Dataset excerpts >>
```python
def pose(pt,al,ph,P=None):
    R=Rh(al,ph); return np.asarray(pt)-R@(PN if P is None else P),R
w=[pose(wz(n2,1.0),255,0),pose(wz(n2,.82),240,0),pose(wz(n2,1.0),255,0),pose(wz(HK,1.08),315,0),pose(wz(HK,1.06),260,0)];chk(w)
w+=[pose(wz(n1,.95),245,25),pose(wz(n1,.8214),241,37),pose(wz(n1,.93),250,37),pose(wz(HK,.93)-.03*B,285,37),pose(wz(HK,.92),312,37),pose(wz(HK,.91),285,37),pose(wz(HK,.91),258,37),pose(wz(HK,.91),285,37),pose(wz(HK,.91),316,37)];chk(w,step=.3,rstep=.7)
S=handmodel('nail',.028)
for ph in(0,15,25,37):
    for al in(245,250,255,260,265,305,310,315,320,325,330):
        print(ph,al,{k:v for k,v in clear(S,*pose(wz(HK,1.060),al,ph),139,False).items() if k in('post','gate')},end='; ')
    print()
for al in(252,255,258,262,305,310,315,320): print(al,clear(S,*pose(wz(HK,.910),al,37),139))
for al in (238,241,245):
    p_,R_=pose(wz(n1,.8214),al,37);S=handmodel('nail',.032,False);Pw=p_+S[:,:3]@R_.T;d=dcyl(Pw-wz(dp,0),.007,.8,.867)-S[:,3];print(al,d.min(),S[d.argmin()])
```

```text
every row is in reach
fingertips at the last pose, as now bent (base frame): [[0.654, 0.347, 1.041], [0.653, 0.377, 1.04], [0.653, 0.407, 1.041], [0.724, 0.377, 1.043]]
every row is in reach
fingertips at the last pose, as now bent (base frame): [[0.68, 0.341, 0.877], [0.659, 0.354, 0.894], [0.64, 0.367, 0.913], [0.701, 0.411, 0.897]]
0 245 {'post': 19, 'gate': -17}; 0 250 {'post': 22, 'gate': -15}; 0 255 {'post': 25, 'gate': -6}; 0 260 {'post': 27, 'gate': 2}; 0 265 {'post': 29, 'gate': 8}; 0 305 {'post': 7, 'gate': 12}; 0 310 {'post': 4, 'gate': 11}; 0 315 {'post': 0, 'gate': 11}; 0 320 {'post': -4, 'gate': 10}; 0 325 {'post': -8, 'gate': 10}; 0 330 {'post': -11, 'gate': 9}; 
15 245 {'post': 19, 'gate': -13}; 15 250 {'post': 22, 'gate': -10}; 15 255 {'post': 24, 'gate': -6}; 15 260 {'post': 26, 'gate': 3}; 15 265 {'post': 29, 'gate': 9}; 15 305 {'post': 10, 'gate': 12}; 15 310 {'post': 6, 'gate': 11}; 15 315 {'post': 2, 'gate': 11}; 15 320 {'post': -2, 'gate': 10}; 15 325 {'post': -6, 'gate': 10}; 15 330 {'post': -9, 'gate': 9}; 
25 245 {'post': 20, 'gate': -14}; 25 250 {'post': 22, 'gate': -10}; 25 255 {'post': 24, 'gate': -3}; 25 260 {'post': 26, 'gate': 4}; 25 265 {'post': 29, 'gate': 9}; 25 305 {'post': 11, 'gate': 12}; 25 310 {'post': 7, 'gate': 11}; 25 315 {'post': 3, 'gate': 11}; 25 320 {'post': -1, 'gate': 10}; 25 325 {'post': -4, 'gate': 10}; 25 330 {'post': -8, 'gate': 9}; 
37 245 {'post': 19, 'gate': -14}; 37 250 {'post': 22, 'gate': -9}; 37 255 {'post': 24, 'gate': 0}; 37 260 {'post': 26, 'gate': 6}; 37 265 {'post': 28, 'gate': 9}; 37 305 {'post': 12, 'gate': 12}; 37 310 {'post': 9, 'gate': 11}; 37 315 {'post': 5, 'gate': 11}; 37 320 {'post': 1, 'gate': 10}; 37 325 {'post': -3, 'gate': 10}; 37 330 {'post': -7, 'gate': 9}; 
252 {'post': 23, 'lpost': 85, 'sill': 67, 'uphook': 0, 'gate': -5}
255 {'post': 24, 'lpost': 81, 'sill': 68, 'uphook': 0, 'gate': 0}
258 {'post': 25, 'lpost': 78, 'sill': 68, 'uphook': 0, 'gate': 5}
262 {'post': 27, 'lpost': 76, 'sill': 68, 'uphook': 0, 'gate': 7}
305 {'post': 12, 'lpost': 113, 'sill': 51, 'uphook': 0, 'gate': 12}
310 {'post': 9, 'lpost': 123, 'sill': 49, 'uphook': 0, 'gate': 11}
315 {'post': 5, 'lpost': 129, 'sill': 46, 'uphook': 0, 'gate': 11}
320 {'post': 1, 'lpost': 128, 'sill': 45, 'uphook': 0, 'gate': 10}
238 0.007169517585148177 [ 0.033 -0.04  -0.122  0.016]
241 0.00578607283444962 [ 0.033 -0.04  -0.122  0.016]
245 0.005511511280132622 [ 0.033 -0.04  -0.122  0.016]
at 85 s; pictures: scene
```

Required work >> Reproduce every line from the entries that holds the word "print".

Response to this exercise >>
        print(ph,al,{k:v for k,v in clear(S,*pose(wz(HK,1.060),al,ph),139,False).items() if k in('post','gate')},end='; ')
    print()
for al in(252,255,258,262,305,310,315,320): print(al,clear(S,*pose(wz(HK,.910),al,37),139))
    p_,R_=pose(wz(n1,.8214),al,37);S=handmodel('nail',.032,False);Pw=p_+S[:,:3]@R_.T;d=dcyl(Pw-wz(dp,0),.007,.8,.867)-S[:,3];print(al,d.min(),S[d.argmin()])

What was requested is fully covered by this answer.